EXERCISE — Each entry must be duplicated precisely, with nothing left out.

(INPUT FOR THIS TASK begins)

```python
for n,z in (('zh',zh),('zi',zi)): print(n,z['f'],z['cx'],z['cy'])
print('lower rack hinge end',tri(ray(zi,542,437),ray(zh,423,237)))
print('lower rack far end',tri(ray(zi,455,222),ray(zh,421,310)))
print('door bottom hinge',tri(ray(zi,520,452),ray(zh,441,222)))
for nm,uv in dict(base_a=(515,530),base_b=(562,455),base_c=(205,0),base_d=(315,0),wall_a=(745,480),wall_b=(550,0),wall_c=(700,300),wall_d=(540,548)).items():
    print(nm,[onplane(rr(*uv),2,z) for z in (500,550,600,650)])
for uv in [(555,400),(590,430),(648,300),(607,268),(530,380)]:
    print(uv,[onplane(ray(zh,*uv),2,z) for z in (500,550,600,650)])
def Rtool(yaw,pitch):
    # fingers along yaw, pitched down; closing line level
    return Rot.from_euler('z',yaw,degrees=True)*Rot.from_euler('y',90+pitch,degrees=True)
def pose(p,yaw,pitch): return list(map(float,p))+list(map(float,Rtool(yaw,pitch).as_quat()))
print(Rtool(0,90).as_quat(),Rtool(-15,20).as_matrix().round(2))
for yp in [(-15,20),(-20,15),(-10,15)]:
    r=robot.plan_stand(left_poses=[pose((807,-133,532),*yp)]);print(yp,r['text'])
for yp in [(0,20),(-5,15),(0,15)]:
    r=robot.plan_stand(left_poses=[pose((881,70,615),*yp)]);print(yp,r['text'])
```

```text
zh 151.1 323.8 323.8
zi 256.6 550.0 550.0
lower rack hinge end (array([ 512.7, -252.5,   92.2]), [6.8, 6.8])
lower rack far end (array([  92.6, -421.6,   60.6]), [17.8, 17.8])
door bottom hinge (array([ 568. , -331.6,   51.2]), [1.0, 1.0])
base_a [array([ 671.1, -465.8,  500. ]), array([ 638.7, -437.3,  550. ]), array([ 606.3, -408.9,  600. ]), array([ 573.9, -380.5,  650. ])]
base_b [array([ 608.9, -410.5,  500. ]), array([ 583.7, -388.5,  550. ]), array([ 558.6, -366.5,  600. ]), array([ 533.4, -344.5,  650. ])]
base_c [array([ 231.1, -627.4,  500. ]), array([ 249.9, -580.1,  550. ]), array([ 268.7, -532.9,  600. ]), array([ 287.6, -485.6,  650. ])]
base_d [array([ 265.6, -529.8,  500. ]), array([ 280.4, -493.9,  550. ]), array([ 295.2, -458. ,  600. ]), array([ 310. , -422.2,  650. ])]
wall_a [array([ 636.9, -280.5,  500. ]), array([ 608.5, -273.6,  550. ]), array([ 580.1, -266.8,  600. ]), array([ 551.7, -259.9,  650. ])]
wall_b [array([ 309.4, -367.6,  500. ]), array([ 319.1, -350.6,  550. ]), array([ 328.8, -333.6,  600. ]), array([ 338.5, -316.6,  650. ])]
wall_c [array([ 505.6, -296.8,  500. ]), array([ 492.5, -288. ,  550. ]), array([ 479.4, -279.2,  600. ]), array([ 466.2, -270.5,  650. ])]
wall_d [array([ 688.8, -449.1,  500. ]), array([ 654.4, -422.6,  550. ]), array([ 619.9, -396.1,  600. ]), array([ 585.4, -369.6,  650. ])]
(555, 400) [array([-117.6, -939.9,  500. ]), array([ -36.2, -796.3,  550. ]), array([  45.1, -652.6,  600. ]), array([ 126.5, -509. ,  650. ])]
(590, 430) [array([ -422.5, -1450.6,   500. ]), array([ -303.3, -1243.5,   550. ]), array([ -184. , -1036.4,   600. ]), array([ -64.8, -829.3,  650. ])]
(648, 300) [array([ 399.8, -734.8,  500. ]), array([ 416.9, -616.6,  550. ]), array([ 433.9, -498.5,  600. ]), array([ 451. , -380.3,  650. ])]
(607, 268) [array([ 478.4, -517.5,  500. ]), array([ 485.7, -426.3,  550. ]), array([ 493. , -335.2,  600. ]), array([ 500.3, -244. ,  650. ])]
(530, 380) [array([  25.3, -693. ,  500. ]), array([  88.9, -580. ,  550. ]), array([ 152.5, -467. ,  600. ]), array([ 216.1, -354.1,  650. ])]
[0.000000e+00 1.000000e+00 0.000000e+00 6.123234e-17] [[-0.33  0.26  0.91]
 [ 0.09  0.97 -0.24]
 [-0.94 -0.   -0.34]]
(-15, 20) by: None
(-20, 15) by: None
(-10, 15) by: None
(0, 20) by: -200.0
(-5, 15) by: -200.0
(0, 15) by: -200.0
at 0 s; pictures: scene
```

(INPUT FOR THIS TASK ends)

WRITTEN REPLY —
```python
for n,z in (('zh',zh),('zi',zi)): print(n,z['f'],z['cx'],z['cy'])
print('lower rack hinge end',tri(ray(zi,542,437),ray(zh,423,237)))
print('lower rack far end',tri(ray(zi,455,222),ray(zh,421,310)))
print('door bottom hinge',tri(ray(zi,520,452),ray(zh,441,222)))
for nm,uv in dict(base_a=(515,530),base_b=(562,455),base_c=(205,0),base_d=(315,0),wall_a=(745,480),wall_b=(550,0),wall_c=(700,300),wall_d=(540,548)).items():
    print(nm,[onplane(rr(*uv),2,z) for z in (500,550,600,650)])
for uv in [(555,400),(590,430),(648,300),(607,268),(530,380)]:
    print(uv,[onplane(ray(zh,*uv),2,z) for z in (500,550,600,650)])
def Rtool(yaw,pitch):
    # fingers along yaw, pitched down; closing line level
    return Rot.from_euler('z',yaw,degrees=True)*Rot.from_euler('y',90+pitch,degrees=True)
def pose(p,yaw,pitch): return list(map(float,p))+list(map(float,Rtool(yaw,pitch).as_quat()))
print(Rtool(0,90).as_quat(),Rtool(-15,20).as_matrix().round(2))
for yp in [(-15,20),(-20,15),(-10,15)]:
    r=robot.plan_stand(left_poses=[pose((807,-133,532),*yp)]);print(yp,r['text'])
for yp in [(0,20),(-5,15),(0,15)]:
    r=robot.plan_stand(left_poses=[pose((881,70,615),*yp)]);print(yp,r['text'])
```

```text
zh 151.1 323.8 323.8
zi 256.6 550.0 550.0
lower rack hinge end (array([ 512.7, -252.5,   92.2]), [6.8, 6.8])
lower rack far end (array([  92.6, -421.6,   60.6]), [17.8, 17.8])
door bottom hinge (array([ 568. , -331.6,   51.2]), [1.0, 1.0])
base_a [array([ 671.1, -465.8,  500. ]), array([ 638.7, -437.3,  550. ]), array([ 606.3, -408.9,  600. ]), array([ 573.9, -380.5,  650. ])]
base_b [array([ 608.9, -410.5,  500. ]), array([ 583.7, -388.5,  550. ]), array([ 558.6, -366.5,  600. ]), array([ 533.4, -344.5,  650. ])]
base_c [array([ 231.1, -627.4,  500. ]), array([ 249.9, -580.1,  550. ]), array([ 268.7, -532.9,  600. ]), array([ 287.6, -485.6,  650. ])]
base_d [array([ 265.6, -529.8,  500. ]), array([ 280.4, -493.9,  550. ]), array([ 295.2, -458. ,  600. ]), array([ 310. , -422.2,  650. ])]
wall_a [array([ 636.9, -280.5,  500. ]), array([ 608.5, -273.6,  550. ]), array([ 580.1, -266.8,  600. ]), array([ 551.7, -259.9,  650. ])]
wall_b [array([ 309.4, -367.6,  500. ]), array([ 319.1, -350.6,  550. ]), array([ 328.8, -333.6,  600. ]), array([ 338.5, -316.6,  650. ])]
wall_c [array([ 505.6, -296.8,  500. ]), array([ 492.5, -288. ,  550. ]), array([ 479.4, -279.2,  600. ]), array([ 466.2, -270.5,  650. ])]
wall_d [array([ 688.8, -449.1,  500. ]), array([ 654.4, -422.6,  550. ]), array([ 619.9, -396.1,  600. ]), array([ 585.4, -369.6,  650. ])]
(555, 400) [array([-117.6, -939.9,  500. ]), array([ -36.2, -796.3,  550. ]), array([  45.1, -652.6,  600. ]), array([ 126.5, -509. ,  650. ])]
(590, 430) [array([ -422.5, -1450.6,   500. ]), array([ -303.3, -1243.5,   550. ]), array([ -184. , -1036.4,   600. ]), array([ -64.8, -829.3,  650. ])]
(648, 300) [array([ 399.8, -734.8,  500. ]), array([ 416.9, -616.6,  550. ]), array([ 433.9, -498.5,  600. ]), array([ 451. , -380.3,  650. ])]
(607, 268) [array([ 478.4, -517.5,  500. ]), array([ 485.7, -426.3,  550. ]), array([ 493. , -335.2,  600. ]), array([ 500.3, -244. ,  650. ])]
(530, 380) [array([  25.3, -693. ,  500. ]), array([  88.9, -580. ,  550. ]), array([ 152.5, -467. ,  600. ]), array([ 216.1, -354.1,  650. ])]
[0.000000e+00 1.000000e+00 0.000000e+00 6.123234e-17] [[-0.33  0.26  0.91]
 [ 0.09  0.97 -0.24]
 [-0.94 -0.   -0.34]]
(-15, 20) by: None
(-20, 15) by: None
(-10, 15) by: None
(0, 20) by: -200.0
(-5, 15) by: -200.0
(0, 15) by: -200.0
at 0 s; pictures: scene
```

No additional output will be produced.